Primary cardiac tumour are uncommon, with an estimated prevalence around 0.02–0.056%, among these the prevalence of primary pericardial neoplasms ranges from 0.001 to 0.007% [7,8,9]. This is the first report of malignant primary cardiac tumour in a patient with LS associated with a MSH2 pathogenic variant. Among LS patients, the majority of those developing extraintestinal malignancies are MSH2 mutation carriers [10, 11]. Recent studies have shown that LS patients may present different neoplastic formations according to age, gender and type of MMR defect [3, 4]. Furthermore, a worse prognosis has emerged among the elderly [4].

Our case supports this evidence, since the patient did not develop the predominant Lynch malignancies (colorectal and endometrial cancer), while she did develop rare LS manifestations (ovarian cancer, Vater papilla carcinoma) and the unusual cardiac tumour hereby described. The case was further characterized throughout tumour NGS analysis, leading to the identification of additional somatic events, with a high mutation burden which is consistent with the underlying DNA MMR defect [12]. This comprehensive approach was essential for a proper practical management of our patient. In fact, the extraordinary rarity of the case together with the personal history of cancer raised the suspicion of DNA germline predisposition which ultimately led to genome profiling in order to identify molecular alterations potentially beneficial for diagnosis, treatment and follow-up.
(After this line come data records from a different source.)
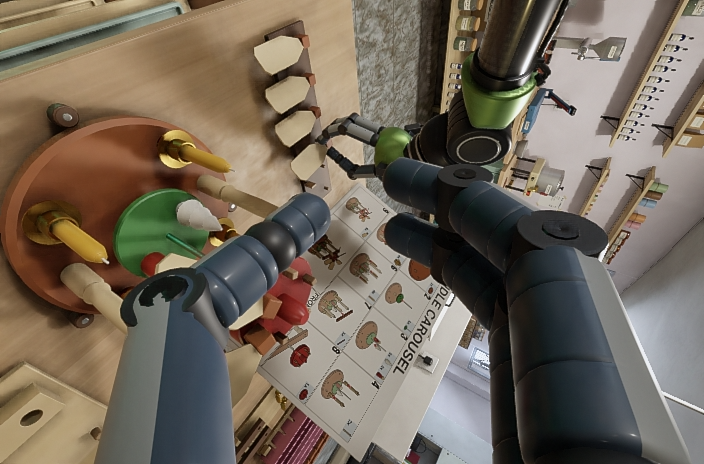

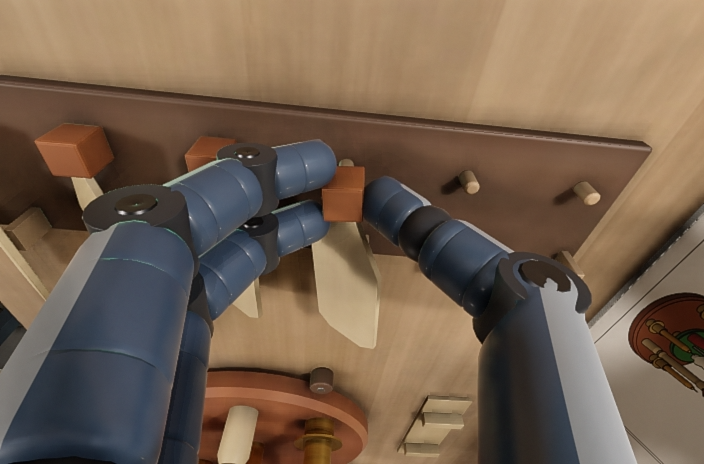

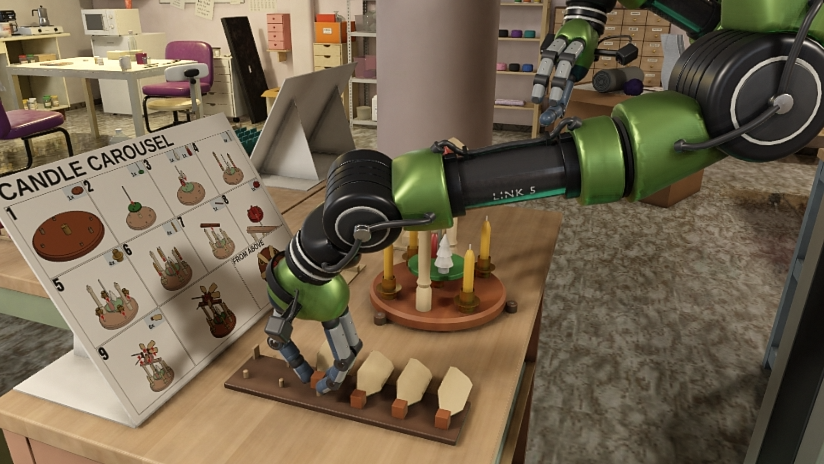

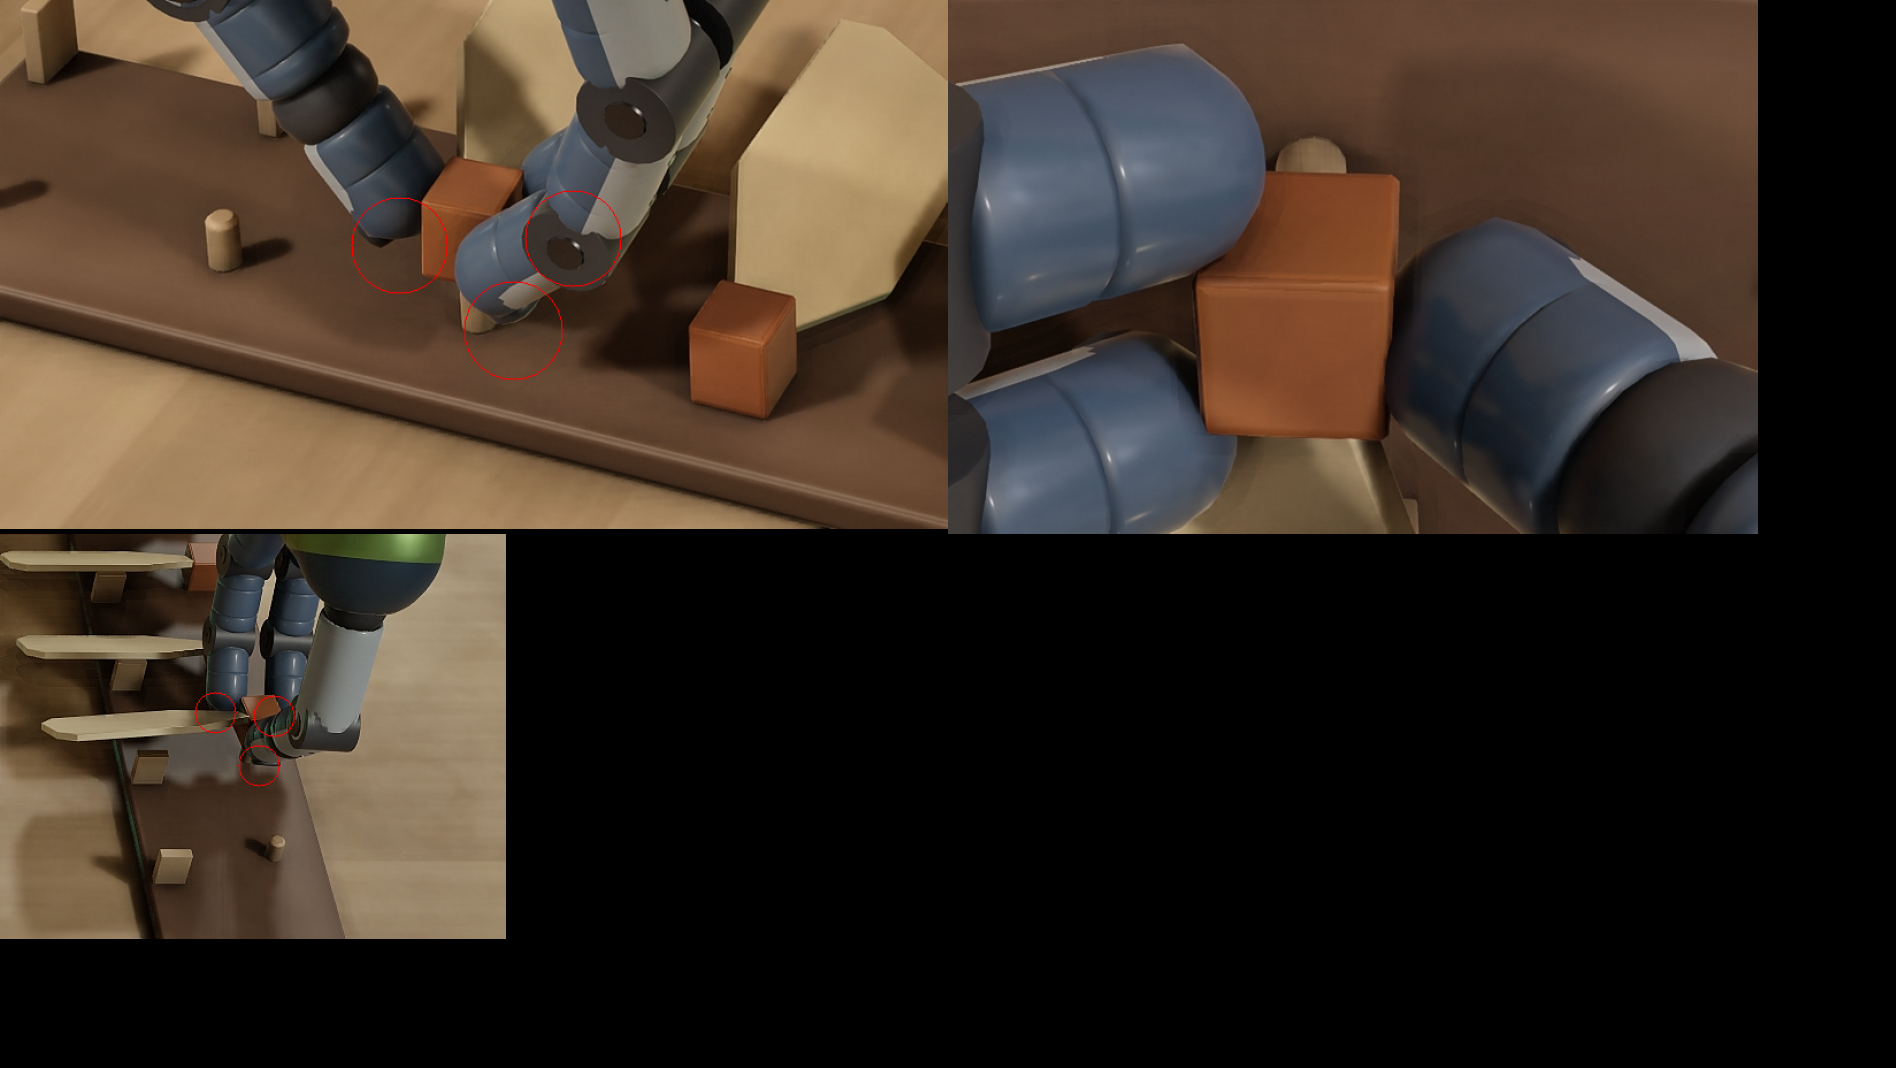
MSH2 inactivation leads to MMR defects, MSI, and a high mutational burden, which may have an important implication in predicting response to immunotherapies like pembrolizumab and nivolumab [13, 14] . In case of non-operable disease recurrence or new non-operable cancer, in addition to conventional chemotherapies, the patient could have been a candidate to receive immunotherapy, currently widely used and effective in other solid neoplasms such as melanoma, non-small cell lung cancer and renal cell carcinoma [15]. Our clinical report described a cardiac involvement in a patient with a genetic mutation in MSH2 causative of LS. In this setting, it was crucial to perform endoscopic surveillance of our patient [16] and genetic analysis of her first-degree relatives [17]. This case contributes to expand the tumour spectrum of LS, suggesting that MSH2 pathogenic variants cause a more complex multi-tumour cancer syndrome than the classic form of LS. Therefore, in MSH2 variant carriers, the occurrence of symptoms such as dyspnoea and chest discomfort should advise clinicians to perform a focused cardiac evaluation by 2D-echocardiogram as rare tumours might be detected.